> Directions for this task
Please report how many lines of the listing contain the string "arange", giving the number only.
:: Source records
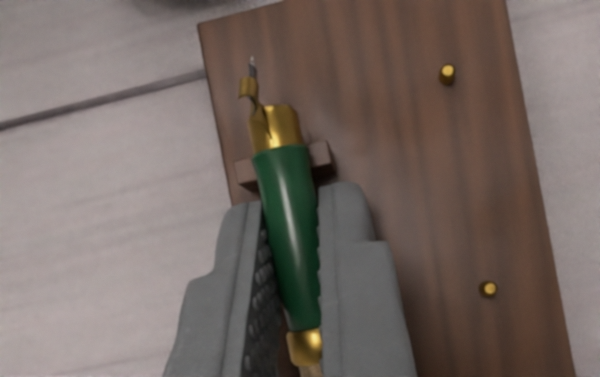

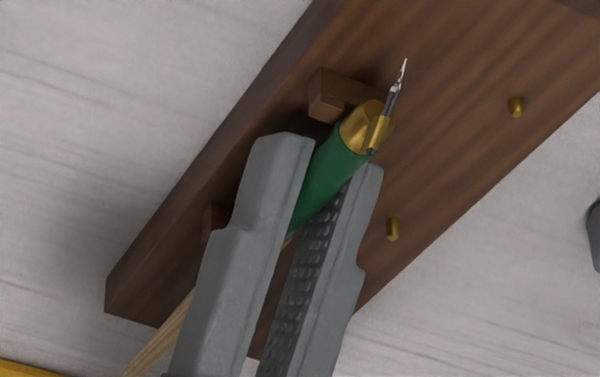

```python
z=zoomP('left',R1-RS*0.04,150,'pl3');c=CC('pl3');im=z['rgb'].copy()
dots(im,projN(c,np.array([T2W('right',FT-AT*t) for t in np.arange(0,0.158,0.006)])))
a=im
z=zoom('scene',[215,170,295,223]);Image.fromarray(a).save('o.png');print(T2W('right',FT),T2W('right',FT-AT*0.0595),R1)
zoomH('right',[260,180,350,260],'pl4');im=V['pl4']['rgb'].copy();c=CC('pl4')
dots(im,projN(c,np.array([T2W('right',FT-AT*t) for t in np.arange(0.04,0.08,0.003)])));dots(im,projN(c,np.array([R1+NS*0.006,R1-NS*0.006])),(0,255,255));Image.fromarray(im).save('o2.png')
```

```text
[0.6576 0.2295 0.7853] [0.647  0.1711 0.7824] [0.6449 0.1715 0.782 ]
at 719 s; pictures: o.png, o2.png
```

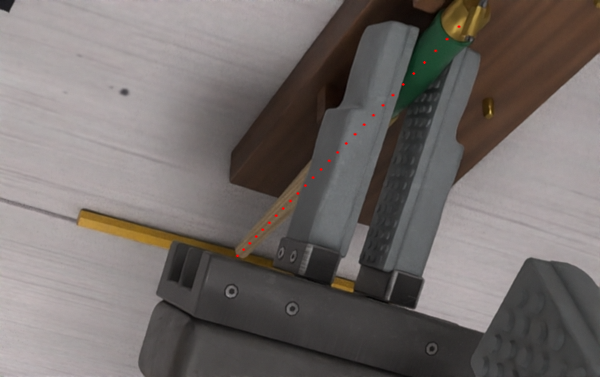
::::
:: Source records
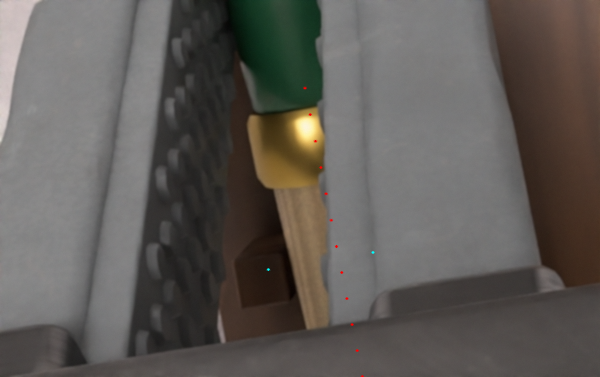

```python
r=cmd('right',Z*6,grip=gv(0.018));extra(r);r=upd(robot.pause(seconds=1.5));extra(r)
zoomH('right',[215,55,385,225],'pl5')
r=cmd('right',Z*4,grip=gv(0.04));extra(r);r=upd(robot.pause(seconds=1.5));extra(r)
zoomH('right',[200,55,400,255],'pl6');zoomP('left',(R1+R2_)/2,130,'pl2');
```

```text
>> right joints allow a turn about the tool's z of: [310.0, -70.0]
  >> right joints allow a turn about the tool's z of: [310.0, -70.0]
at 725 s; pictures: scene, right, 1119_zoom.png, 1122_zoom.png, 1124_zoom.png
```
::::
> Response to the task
2